If you want to achieve higher availability you'd need one more 1 TB drive since you can install whatever OS you want on the RAID as well (or just get an SSD which is much better anyway). With four 1 TB drives you can build a RAID 5 which has 3 TB net capacity or a RAID 10 which has 2 TB net capacity. The RAID 5 can cope with one failing drive, the RAID 10 as well.
In theory the RAID 10 can cope with two failing drives if they're the "right" ones - if the RAID 10 consists of two RAID 1 in one RAID 0 the RAID can cope with one failing drive in both RAID 1's; if the RAID 10 consists of two RAID 0 in one RAID 1 then the two drives of one RAID 0 can fail while the data is still available.

If you want to protect your data from being lost you have to have a (frequent) backup on an external HDD/NAS/whatever not in the same room as the main data, not a RAID. There are many more things which could destroy data:
  • A failing PSU which destroys all the HDDs by overvoltage
  • Accidental deletion of files
  • A worm which encrypts all your data
  • A fire
  • As ZeDestructor wrote "bitrot"
  • HDDs have a certain amount of read errors which ar a real hazard the bigger the HDDs get. When one HDD fails and is replaced, the data has to be reconstructed from the other HDDs. If you have 6 TB of data which has to be reconstructed on an 8 TB drive there is a real possibility that at some point the reconstruction fails because one ore more HDDs have read errors
A RAID (whichever level you instate) can't prevent data loss in those cases so you have to have a backup to restore it in those cases.
There will be a bit of data loss in those cases, but the majority of data is salvageable from a backup; if you just have a RAID-array without backup all data is lost. There are companies which specialize on data reconstruction, but that shit's expensive so it's usually not viable for home-users.
 
I bought a used Rift DK2 from a friend, it looks freaky though a camera with an lens and filter that only allow IR light.

 
You should take that camera out in daylight to see what the world looks like in IR only.
 
You should take that camera out in daylight to see what the world looks like in IR only.

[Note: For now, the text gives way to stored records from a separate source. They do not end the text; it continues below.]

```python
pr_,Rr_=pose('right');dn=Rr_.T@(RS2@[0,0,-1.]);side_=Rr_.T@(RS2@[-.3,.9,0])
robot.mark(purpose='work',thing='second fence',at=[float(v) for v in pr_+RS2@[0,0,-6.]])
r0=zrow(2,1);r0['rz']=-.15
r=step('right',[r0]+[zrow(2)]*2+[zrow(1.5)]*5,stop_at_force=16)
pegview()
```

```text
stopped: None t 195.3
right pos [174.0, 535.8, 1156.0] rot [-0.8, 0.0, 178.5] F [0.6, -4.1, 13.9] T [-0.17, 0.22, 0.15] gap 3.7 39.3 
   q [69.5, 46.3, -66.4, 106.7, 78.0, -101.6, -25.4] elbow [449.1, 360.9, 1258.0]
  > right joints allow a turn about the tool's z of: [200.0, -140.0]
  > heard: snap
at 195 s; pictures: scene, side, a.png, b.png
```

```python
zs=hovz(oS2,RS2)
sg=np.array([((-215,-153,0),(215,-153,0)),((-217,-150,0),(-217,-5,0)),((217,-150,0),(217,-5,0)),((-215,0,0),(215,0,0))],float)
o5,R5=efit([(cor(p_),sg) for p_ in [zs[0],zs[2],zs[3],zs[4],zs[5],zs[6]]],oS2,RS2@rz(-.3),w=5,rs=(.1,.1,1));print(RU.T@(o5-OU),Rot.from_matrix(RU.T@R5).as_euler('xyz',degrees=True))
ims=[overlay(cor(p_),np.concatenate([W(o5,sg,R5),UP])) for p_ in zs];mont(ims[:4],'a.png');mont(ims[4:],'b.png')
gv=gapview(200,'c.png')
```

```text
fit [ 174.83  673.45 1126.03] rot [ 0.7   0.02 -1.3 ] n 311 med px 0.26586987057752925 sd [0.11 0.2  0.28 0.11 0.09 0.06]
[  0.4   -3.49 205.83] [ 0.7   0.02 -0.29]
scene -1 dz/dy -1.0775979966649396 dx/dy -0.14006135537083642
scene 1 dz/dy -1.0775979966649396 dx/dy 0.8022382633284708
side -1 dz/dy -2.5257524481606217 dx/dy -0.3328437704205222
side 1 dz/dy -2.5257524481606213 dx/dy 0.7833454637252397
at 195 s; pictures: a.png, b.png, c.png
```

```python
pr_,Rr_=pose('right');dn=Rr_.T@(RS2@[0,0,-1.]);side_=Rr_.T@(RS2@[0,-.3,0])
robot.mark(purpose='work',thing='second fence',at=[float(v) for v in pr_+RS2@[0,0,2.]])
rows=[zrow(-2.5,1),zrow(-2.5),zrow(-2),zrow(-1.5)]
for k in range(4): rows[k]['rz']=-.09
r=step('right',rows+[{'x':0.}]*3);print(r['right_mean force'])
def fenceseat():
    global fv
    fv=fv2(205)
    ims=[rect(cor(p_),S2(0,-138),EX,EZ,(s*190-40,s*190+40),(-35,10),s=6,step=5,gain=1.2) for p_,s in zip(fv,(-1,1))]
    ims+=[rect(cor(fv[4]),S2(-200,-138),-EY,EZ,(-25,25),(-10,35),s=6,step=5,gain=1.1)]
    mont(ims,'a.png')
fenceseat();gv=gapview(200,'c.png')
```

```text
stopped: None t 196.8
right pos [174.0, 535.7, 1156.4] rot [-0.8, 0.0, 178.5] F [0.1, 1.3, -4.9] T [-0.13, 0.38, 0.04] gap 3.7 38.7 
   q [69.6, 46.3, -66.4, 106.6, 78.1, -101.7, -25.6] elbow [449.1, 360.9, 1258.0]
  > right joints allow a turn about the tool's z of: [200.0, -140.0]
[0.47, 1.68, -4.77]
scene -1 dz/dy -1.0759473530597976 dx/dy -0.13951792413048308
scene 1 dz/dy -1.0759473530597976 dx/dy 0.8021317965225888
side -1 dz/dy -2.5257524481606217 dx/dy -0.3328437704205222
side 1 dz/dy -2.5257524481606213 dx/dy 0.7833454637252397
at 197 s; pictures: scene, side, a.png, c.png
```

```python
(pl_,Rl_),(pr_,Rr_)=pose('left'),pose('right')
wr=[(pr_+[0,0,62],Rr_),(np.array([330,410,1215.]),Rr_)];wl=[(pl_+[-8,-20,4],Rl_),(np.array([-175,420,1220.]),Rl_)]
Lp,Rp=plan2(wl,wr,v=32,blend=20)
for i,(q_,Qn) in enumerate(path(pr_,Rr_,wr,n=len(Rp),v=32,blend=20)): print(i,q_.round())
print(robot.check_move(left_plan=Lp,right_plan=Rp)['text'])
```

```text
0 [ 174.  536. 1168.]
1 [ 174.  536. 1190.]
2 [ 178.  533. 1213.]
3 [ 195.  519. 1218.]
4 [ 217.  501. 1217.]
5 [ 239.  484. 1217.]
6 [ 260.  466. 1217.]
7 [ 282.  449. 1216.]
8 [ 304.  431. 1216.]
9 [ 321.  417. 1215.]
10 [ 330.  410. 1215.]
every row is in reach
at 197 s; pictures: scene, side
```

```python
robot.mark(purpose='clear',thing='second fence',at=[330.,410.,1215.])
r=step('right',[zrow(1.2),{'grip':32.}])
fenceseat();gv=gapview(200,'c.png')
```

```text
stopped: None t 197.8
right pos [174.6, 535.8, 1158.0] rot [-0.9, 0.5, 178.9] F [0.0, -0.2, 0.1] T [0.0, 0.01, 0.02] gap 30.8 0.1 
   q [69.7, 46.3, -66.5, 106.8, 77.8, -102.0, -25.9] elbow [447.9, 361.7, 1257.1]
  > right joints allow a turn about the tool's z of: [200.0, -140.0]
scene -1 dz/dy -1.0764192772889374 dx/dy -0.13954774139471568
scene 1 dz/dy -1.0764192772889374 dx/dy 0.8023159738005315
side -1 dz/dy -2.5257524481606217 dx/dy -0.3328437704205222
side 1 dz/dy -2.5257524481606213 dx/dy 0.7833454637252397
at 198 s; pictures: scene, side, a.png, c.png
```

Good idea, I'll have to do that soon.
 
OK, that is impressive...but this conversation started with someone with just 3 drives, and 3tb...to get the safety benefits of raid redundancy, that's at least two more 1TB drives (assuming one is a boot drive with easily re-installable OS and software), right? (Not trying to sound condescending or something...actually curious and want to make sure I understand it right!)

It's definitely something I've always seen as more serious than I am about my data. If I ever have a significant amount of important data I'm sure I'll figure it out, but for now, my method of data recovery is click the download button in my Steam library.

Oh, and I do have an SSD for OS drive, so that's all of my SATA ports taken, which my cheapo motherboard is very unhappy about.